Groupoids and their generalizations, such as higher groupoids or ∞-groupoids, are fundamental to the field of Homotopy Type Theory (HoTT), which has significant applications in computer science, particularly in the areas of programming languages and formal verification.
One of the key ideas in HoTT is that types in a programming language can be considered as spaces (or ∞-groupoids), and that the equality between two elements of a type can be seen as a path in this space.
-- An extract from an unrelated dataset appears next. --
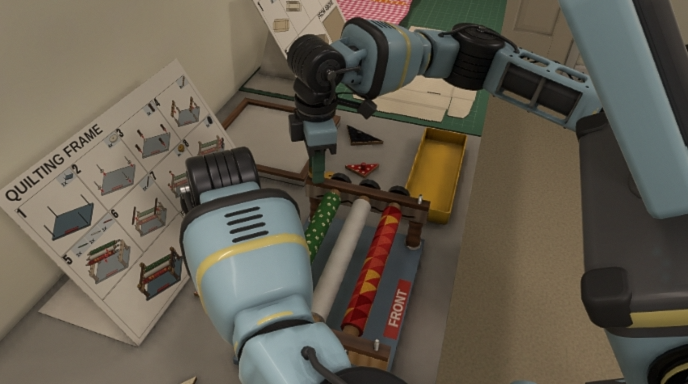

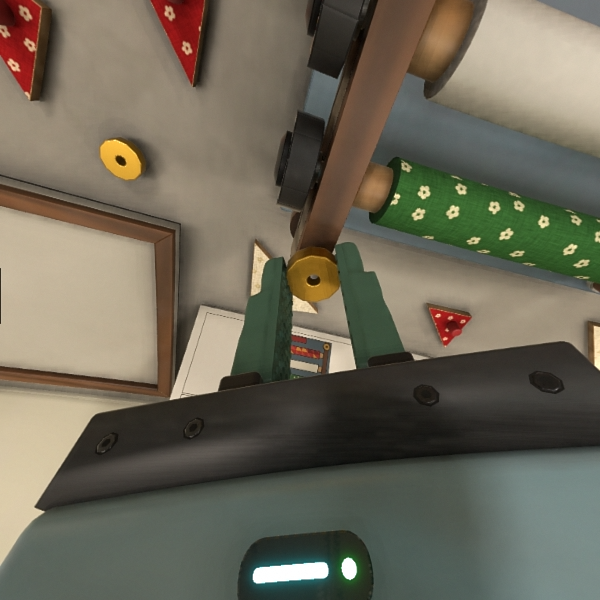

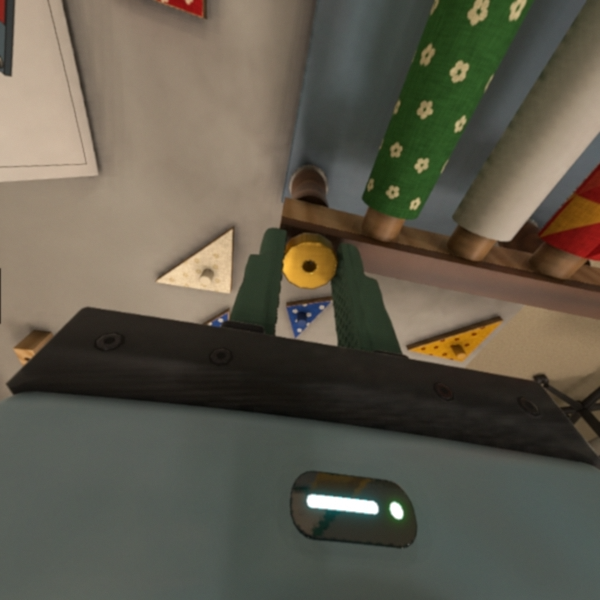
This leads to a very rich and flexible notion of equality, which can be used to reason about programs in a very expressive way.
For instance, consider a type A and two elements x and y of A. In HoTT, we can form the identity type x = A y, which represents the proposition that x and y are equal. Elements of this identity type can be thought of as evidence for the equality of x and y, or as paths from x to y in the space A hott.github.io/book/hott-online-13-g2e736d1.pdf, page 59.
Furthermore, we can iterate this process, forming identity types between identity types. For example, if p and q are two elements of the identity type x = A y (i.e., two paths from x to y), then we can form the identity type p = (x = A y) q, which represents the proposition that p and q are equal. Elements of this identity type can be thought of as homotopies between the paths p and q hott.github.io/book/hott-online-13-g2e736d1.pdf, page 72.
This structure corresponds precisely to that of an ∞-groupoid. Just like a groupoid has objects and morphisms (with every morphism being invertible), an ∞-groupoid has objects (the elements of a type), 1-morphisms (the elements of an identity type), 2-morphisms (the elements of an identity type between identity types), and so on hott.github.io/book/hott-online-13-g2e736d1.pdf, page 72.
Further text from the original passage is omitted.